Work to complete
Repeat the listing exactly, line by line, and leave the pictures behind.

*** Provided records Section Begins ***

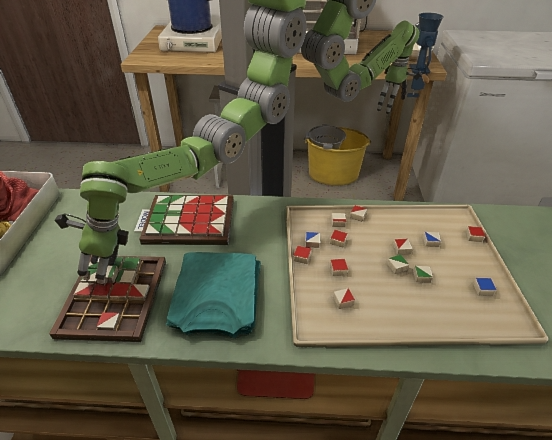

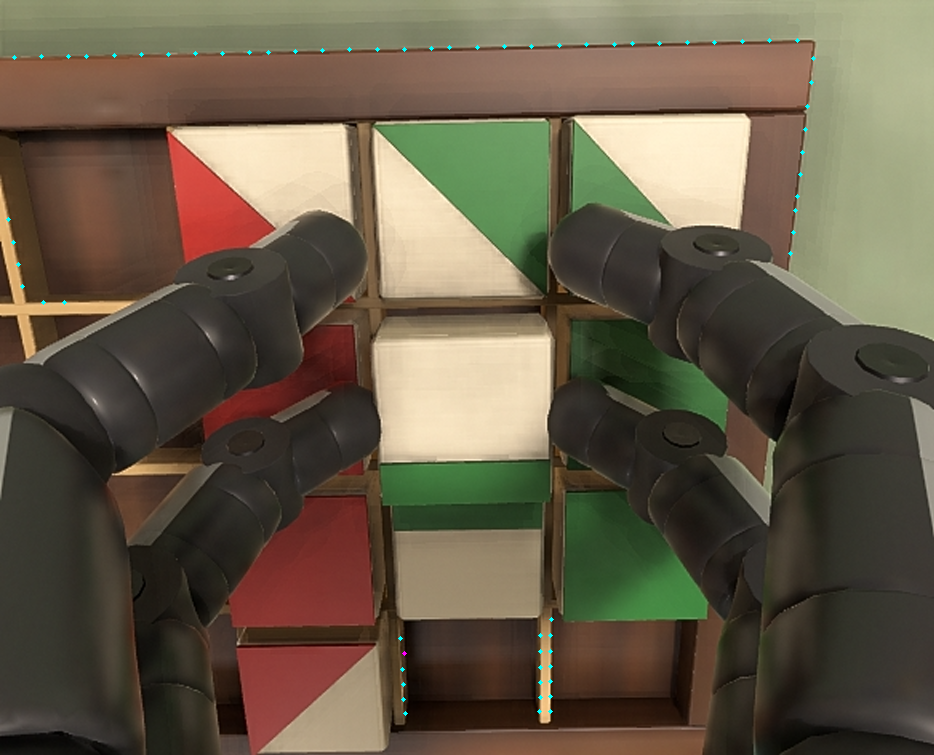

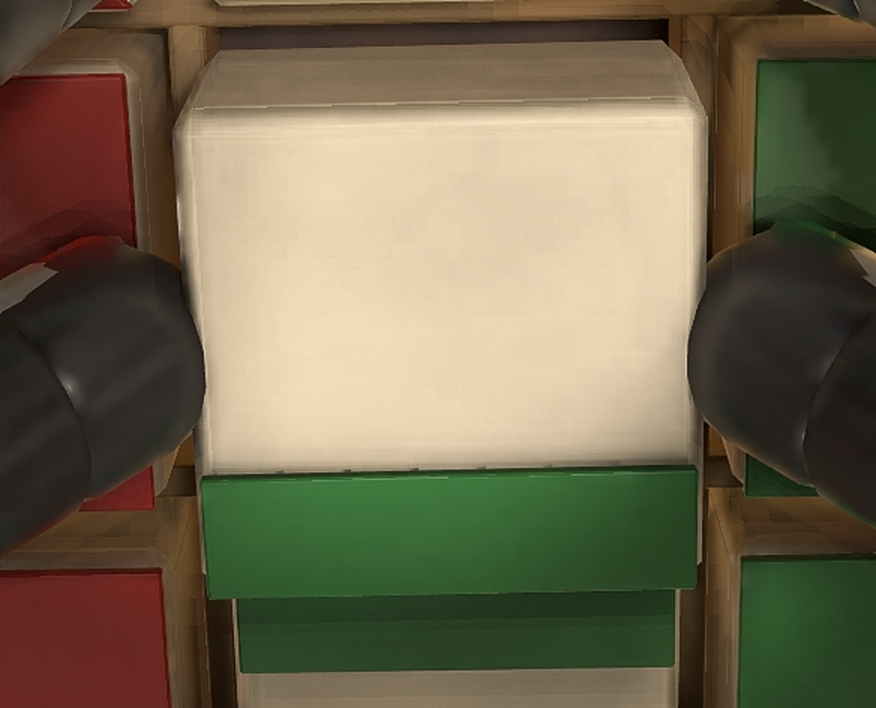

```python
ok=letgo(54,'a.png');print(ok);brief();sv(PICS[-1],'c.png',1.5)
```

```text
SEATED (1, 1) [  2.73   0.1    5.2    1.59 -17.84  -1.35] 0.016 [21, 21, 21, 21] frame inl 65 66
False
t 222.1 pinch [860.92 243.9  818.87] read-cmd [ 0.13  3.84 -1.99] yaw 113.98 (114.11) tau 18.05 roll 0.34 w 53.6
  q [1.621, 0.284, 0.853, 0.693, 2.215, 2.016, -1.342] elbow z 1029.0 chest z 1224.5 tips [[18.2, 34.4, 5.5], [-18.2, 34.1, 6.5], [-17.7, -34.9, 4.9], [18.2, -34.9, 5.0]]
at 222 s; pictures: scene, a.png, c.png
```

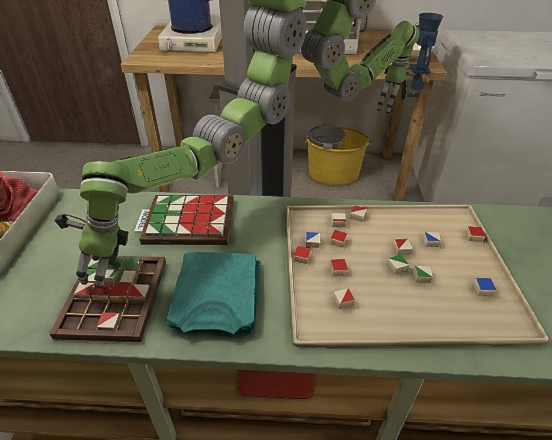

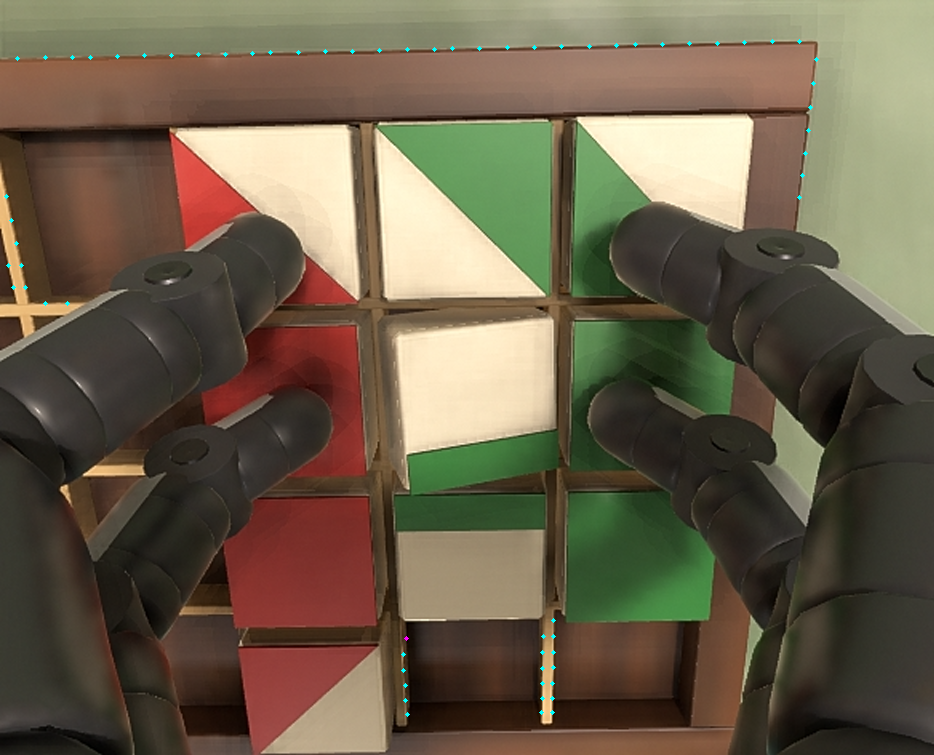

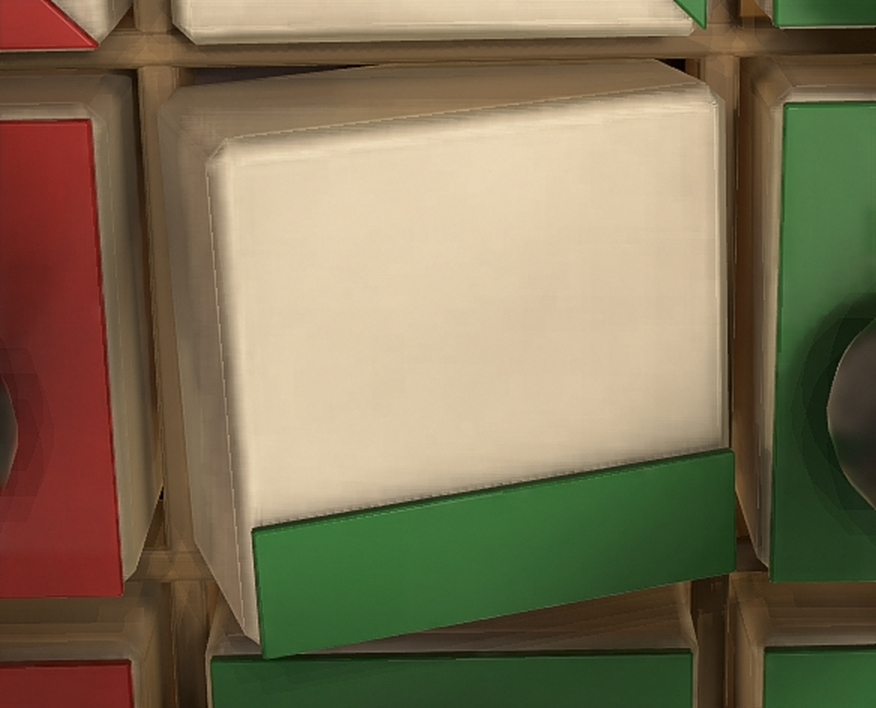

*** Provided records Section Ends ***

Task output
```python
ok=letgo(54,'a.png');print(ok);brief();sv(PICS[-1],'c.png',1.5)
```

```text
SEATED (1, 1) [  2.73   0.1    5.2    1.59 -17.84  -1.35] 0.016 [21, 21, 21, 21] frame inl 65 66
False
t 222.1 pinch [860.92 243.9  818.87] read-cmd [ 0.13  3.84 -1.99] yaw 113.98 (114.11) tau 18.05 roll 0.34 w 53.6
  q [1.621, 0.284, 0.853, 0.693, 2.215, 2.016, -1.342] elbow z 1029.0 chest z 1224.5 tips [[18.2, 34.4, 5.5], [-18.2, 34.1, 6.5], [-17.7, -34.9, 4.9], [18.2, -34.9, 5.0]]
at 222 s; pictures: scene, a.png, c.png
```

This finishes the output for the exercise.